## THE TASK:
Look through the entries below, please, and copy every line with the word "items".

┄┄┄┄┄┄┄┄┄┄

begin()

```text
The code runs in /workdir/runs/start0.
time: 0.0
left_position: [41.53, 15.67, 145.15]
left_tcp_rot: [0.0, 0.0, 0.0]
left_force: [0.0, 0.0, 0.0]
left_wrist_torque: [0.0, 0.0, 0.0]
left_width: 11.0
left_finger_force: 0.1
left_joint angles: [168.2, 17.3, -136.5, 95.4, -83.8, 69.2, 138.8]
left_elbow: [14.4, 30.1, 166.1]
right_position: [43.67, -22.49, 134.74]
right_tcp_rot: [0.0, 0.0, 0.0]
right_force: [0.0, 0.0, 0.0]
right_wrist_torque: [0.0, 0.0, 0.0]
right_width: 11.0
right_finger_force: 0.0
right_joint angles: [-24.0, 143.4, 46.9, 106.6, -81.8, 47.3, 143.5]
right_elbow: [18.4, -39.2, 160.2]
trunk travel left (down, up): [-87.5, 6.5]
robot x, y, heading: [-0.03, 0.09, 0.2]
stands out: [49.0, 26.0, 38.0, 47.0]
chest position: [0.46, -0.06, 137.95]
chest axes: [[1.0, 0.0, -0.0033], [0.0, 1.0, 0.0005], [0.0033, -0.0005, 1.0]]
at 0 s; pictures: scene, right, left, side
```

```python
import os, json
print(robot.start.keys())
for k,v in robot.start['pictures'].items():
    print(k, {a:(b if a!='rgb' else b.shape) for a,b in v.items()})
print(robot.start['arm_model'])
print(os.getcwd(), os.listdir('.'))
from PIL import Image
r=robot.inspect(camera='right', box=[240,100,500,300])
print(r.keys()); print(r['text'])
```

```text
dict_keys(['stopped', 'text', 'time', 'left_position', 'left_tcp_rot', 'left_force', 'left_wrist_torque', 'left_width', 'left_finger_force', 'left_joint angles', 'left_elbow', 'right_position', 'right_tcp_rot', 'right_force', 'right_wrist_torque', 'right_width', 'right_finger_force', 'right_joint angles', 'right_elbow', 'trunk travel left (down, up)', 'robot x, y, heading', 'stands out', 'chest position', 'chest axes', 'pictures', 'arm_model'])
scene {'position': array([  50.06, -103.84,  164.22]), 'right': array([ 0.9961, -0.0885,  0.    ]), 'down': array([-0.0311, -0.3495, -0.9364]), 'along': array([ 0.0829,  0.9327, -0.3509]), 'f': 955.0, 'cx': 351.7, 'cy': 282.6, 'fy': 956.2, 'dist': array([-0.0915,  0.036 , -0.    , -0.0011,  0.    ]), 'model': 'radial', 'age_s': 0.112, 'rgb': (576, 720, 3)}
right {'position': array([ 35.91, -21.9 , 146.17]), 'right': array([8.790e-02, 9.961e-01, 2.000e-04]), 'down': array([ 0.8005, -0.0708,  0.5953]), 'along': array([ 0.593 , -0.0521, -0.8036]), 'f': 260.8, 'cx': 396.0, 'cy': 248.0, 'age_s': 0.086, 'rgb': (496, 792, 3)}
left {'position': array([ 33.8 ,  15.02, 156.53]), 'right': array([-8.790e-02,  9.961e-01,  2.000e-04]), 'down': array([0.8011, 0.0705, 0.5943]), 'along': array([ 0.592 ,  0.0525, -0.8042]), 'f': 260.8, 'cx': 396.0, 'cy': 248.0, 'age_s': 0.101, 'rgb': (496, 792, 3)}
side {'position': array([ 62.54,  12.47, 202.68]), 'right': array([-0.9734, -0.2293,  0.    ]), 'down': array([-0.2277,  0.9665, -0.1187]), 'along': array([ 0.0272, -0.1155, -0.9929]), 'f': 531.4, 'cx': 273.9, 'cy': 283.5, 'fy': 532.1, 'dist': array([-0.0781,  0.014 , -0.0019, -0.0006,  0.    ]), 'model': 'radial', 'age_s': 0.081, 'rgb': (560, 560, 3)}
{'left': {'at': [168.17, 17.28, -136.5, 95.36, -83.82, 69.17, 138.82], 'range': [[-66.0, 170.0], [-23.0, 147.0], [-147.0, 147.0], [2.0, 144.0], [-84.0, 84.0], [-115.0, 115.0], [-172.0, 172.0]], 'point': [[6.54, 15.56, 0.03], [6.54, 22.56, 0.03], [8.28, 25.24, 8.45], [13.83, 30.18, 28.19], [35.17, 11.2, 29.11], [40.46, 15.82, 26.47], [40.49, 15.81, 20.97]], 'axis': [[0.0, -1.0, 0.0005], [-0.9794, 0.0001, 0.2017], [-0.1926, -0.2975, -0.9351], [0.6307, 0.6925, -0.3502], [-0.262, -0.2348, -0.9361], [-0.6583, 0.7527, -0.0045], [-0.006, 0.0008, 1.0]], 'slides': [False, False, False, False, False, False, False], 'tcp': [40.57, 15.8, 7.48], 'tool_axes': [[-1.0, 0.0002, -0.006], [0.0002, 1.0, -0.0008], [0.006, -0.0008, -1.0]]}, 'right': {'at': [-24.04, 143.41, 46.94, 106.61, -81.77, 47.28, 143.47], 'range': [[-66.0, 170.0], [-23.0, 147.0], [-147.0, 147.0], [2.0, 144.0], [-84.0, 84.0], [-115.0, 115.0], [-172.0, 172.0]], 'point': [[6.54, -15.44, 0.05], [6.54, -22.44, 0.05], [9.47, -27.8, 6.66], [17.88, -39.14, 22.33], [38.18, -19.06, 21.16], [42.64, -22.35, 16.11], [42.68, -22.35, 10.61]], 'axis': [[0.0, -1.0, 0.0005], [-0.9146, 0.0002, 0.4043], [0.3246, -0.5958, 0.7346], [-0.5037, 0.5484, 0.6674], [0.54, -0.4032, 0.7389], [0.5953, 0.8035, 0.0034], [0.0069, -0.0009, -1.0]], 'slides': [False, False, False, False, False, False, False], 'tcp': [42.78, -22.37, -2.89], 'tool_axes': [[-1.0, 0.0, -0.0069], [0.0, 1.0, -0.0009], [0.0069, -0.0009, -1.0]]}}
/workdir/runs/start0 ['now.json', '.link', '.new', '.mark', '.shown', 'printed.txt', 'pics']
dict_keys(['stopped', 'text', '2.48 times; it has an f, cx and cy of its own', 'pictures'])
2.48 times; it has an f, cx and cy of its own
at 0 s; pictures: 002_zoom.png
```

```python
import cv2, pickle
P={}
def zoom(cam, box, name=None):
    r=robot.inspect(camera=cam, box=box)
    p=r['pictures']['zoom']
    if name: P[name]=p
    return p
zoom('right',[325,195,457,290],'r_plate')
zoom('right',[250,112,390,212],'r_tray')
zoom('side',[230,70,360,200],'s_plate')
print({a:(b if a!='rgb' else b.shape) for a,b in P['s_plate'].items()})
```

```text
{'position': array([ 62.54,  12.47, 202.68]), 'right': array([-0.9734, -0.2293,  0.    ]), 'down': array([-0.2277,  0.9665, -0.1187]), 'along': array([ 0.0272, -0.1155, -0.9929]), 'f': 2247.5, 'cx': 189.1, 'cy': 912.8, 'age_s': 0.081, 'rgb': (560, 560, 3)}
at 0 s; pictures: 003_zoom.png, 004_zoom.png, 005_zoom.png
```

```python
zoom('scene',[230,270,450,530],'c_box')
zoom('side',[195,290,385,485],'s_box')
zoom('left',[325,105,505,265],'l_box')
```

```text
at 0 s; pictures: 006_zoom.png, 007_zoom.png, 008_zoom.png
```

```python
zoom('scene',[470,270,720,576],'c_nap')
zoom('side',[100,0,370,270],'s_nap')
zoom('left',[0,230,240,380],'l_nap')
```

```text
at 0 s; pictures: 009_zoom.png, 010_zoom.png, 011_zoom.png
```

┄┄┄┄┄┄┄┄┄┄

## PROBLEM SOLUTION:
for k,v in robot.start['pictures'].items():
    print(k, {a:(b if a!='rgb' else b.shape) for a,b in v.items()})
print({a:(b if a!='rgb' else b.shape) for a,b in P['s_plate'].items()})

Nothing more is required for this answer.